Initially snow globes consisted of a heavy lead glass dome which was placed over a ceramic figure or tableau on a black cast ceramic base, filled with water and then sealed. The snow or "flitter" was created by use of bone chips or pieces of porcelain, sand or even sawdust. As they became more sophisticated, the glass became thinner, the bases were lighter (Bakelite was popular during the Art Deco period) and the snow was made out of particles of gold foil or non-soluble soap flakes. For health and safety reasons, white plastic has become more common in the construction of modern snow globes.
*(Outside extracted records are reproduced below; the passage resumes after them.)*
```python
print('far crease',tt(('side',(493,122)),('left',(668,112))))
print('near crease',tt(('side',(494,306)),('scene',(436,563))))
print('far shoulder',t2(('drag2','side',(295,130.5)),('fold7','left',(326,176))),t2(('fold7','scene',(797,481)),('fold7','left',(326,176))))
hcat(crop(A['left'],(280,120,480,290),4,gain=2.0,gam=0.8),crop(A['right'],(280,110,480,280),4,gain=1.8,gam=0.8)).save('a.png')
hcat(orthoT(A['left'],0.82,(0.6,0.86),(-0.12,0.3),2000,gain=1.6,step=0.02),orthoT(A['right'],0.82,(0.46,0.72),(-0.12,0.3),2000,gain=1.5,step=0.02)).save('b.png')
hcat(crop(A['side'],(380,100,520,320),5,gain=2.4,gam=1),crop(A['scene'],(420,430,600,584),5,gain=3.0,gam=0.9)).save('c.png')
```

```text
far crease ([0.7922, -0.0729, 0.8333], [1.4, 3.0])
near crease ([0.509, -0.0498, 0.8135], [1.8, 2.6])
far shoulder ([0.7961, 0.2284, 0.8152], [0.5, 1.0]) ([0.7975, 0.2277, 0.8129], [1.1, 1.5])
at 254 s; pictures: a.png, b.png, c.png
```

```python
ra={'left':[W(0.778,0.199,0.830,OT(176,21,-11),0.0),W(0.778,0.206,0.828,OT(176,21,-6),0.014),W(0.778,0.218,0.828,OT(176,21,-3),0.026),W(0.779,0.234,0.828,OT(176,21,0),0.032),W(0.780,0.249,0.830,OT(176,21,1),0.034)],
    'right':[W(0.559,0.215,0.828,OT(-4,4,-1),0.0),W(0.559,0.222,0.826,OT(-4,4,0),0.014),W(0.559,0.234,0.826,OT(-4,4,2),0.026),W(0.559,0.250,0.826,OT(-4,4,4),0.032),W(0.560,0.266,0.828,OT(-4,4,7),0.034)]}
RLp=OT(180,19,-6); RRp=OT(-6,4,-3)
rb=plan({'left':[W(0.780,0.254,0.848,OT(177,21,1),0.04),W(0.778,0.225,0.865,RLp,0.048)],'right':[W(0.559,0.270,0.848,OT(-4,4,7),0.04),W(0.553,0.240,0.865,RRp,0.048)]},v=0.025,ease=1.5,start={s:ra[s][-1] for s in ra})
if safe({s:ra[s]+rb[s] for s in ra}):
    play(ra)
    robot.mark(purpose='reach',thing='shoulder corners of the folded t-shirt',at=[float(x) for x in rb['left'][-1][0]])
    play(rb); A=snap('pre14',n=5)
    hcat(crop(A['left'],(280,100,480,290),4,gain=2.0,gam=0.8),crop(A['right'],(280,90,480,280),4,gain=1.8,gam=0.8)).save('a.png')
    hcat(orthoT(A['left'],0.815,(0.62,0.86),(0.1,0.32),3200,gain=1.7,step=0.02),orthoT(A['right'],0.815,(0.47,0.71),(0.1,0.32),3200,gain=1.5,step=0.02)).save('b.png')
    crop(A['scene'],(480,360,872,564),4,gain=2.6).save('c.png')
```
The liquid has evolved from initially light oil to a mixture of water, antifreeze (ethylene glycol), and glycerol. An added benefit was that glycerol slowed the descent of the snow.

== Embellishments==
Today's snow globes can include music boxes, moving parts, internal lights, and even electric motors that make the "snow" move so that it is no longer necessary to shake the globe. Some also have central slots for positioning items such as photographs.

==Cultural references==
In modern culture, snow globes often symbolize childhood, innocence, or so-called "happy days".

The film Citizen Kane (1941) starts with Charles Foster Kane in a bed holding a snow globe, uttering, "Rosebud ..."; the globe slips from his dying hand and smashes. The film historian Paul Malcolm noted the scattered content of the snow globe parallels the scattered or "dispersed" story of Kane to come in the film. In Erica Rand's The Ellis Island Snow Globe (2005), a snow globe from the Ellis Island gift shop is one of the objects that "demonstrate how some narratives are promoted while others are repressed to represent a particular version of United States history and citizenship." Additionally, the series finale of St. Elsewhere famously ends with the implication that the events of the whole series were nothing more than a mere fantasy imagined by Tommy Westphall, an autistic boy whose most treasured possession is a snow globe containing a small model of a building resembling the hospital in which the series is set.